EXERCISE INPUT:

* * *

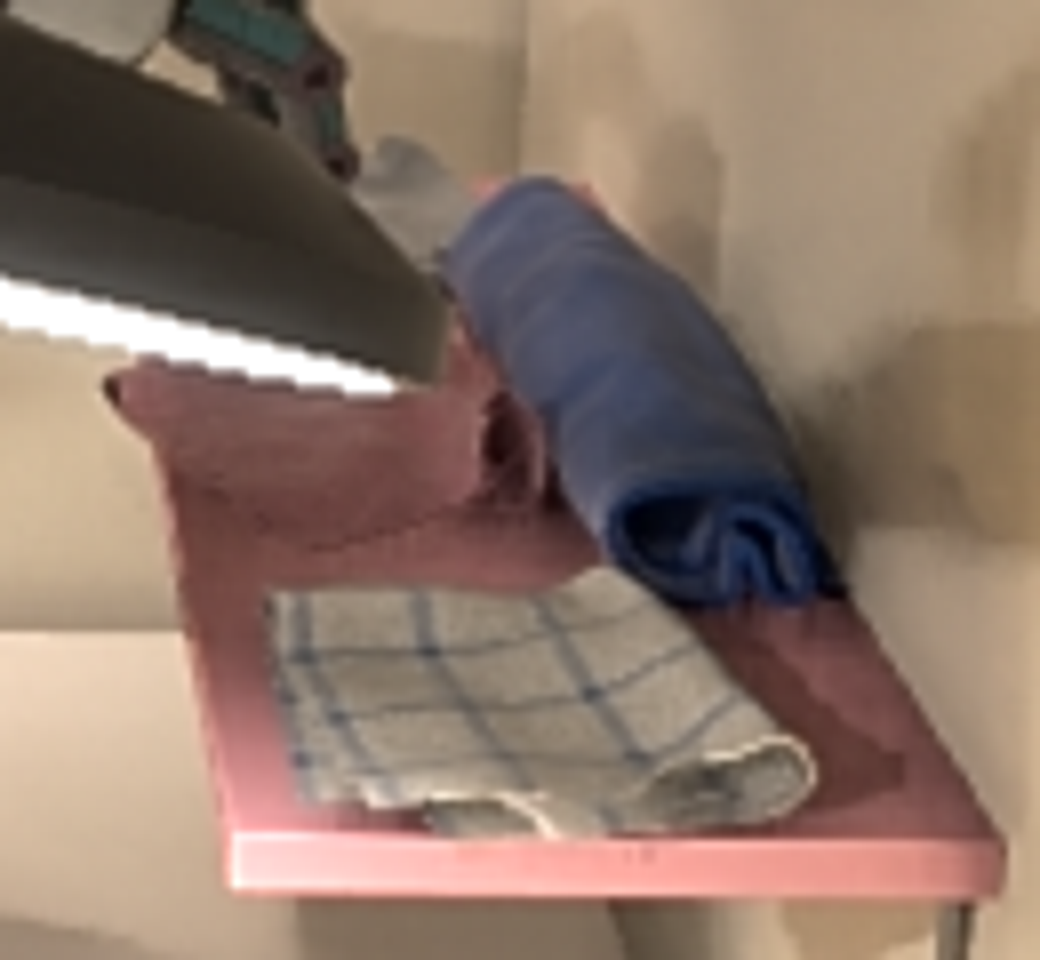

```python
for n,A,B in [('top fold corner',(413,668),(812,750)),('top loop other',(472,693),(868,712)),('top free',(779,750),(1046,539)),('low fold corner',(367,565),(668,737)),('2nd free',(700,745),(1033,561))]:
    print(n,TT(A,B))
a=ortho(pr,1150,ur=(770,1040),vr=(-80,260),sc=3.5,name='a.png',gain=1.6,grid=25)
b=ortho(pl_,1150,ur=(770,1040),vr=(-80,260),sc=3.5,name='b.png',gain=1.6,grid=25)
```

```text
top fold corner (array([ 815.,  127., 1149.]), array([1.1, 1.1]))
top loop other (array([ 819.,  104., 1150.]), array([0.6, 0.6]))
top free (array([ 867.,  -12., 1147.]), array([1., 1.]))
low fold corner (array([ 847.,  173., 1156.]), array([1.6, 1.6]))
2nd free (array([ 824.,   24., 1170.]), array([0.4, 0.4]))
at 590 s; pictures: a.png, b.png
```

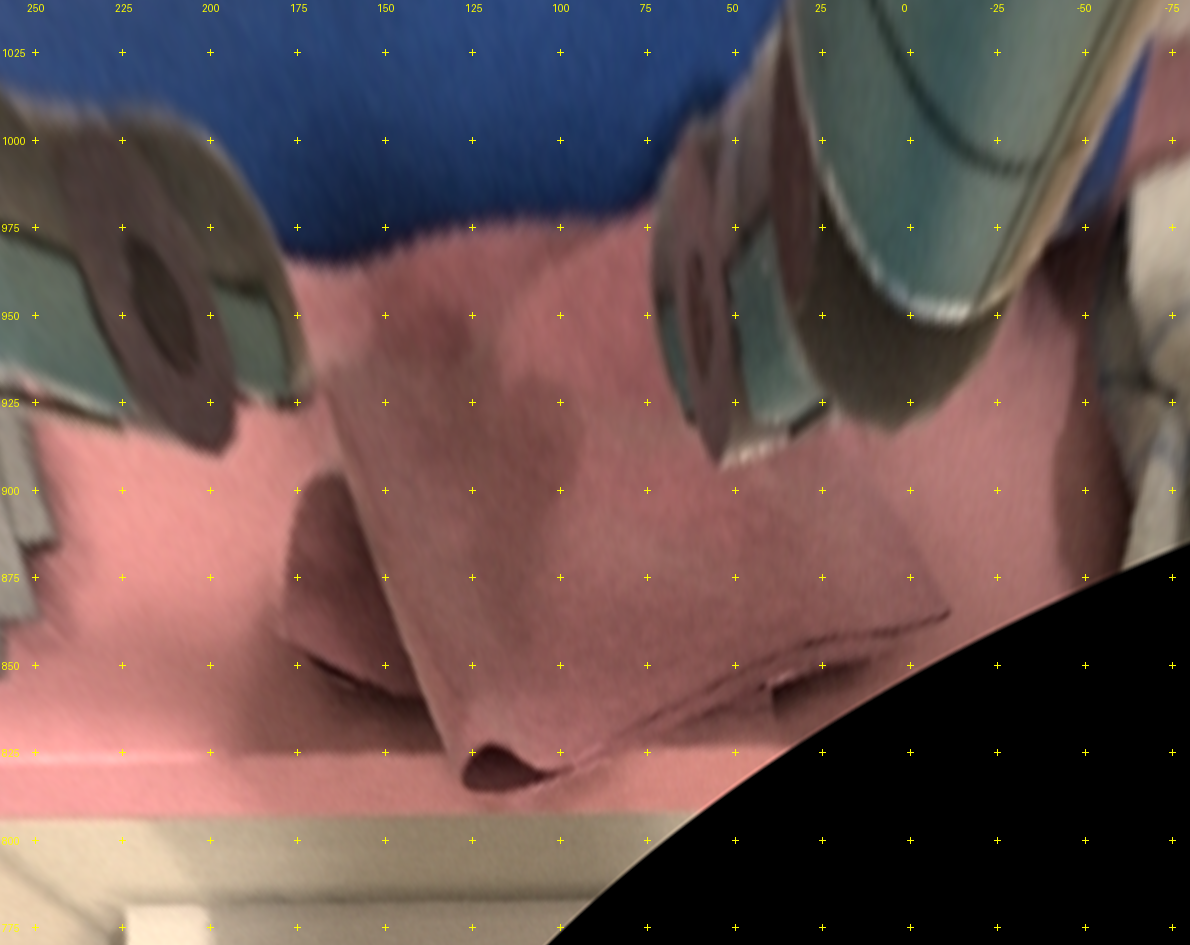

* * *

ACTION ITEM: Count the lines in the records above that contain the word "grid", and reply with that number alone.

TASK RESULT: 2